Тут я вспоминаю, что у одного приятеля сравнительно недалеко есть гараж. Звоню. На мое счастье гараж оказывается свободен. Можно на ночь пристроить эстонский "Форд"? Можно. А что говорить сторожам на воротах? А я им сейчас позвоню, и они пустят. Приятель перезванивает: сторож к этому моменту трубку взять еще способен, но ни понять, ни ответить - уже нет; только мычит. А через час наверняка будет спать мертвым сном. Гараж отпадает.

В тревоге и смятении думаю, как же быть. Пока наконец не звонит Арво. Они в Нарве. В гостинице. Пришлось вернуться из Ивангорода - у них нет перевода какой-то автомобильной бумажки на русский язык, без нее в Российскую Федерацию не пускают. Утром откроется офис нотариуса, сделают перевод, заверят... В общем, исполняется великий завет Венедикта Ерофеева: "Все на свете должно происходить медленно и неправильно, чтобы не сумел загордиться человек, чтобы человек был грустен и растерян".

Рейган когда еще с исчерпывающей точностью сформулировал про нас: Империя Зла. Однако суровость злобных законов отечественного мироустройства смягчается их неисполнением. Обычным здешним раздолбайством и отсутствием координации. Бесы, отвечающие за локальное зло в моем микрорайоне, не договорились с коллегами, курирующими тот же вопрос на границе. В результате плюс на минус дал ноль.

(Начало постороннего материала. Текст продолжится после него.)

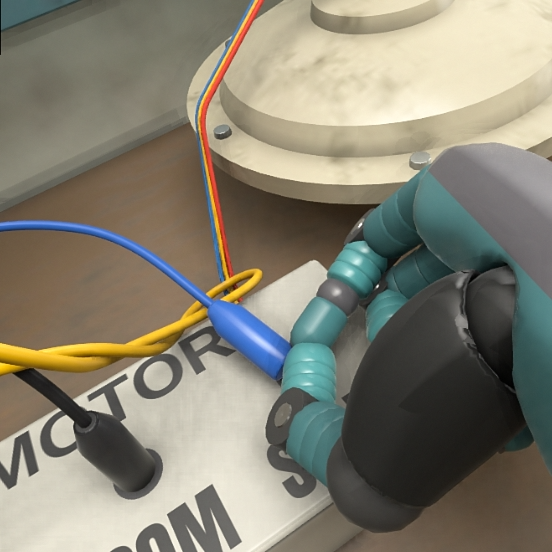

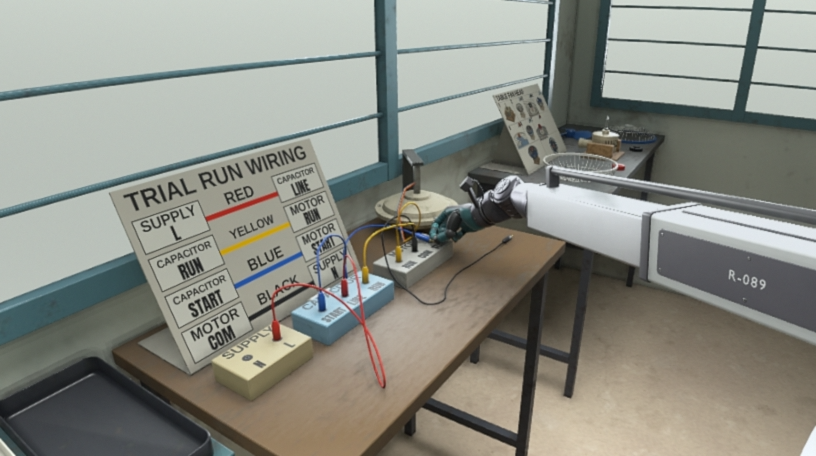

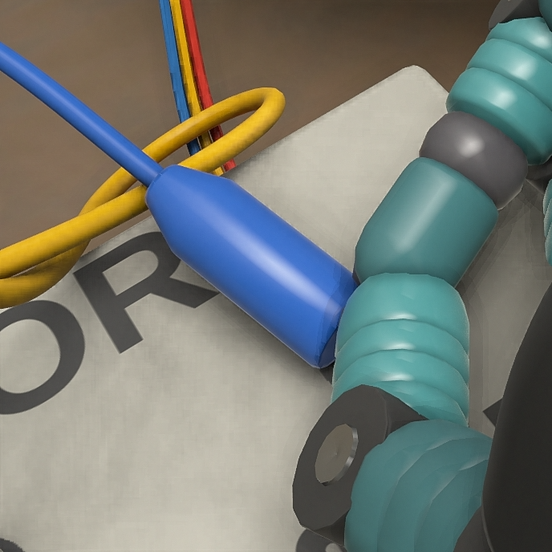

Может это государство полюбить человека или хотя бы ненавидеть его меньше?..

Ну, ничего, нам не впервой. Притерпелись. Мой учитель Евгений Калмановский так писал о Чернышевском: "Понять, оценить весь дикий, сверхчеловеческий разброс его жизни способен лишь тот, кто сам жил здесь, в этом котле варился, без срока хлебал кислые щи, путался в родимых соснах и вырывался духом из предуготовленных ему тисков". Это, несомненно, относится не только к бедному Н. Г., но и к российской жизни вообще.

Ничего более оптимистичного предложить не имею.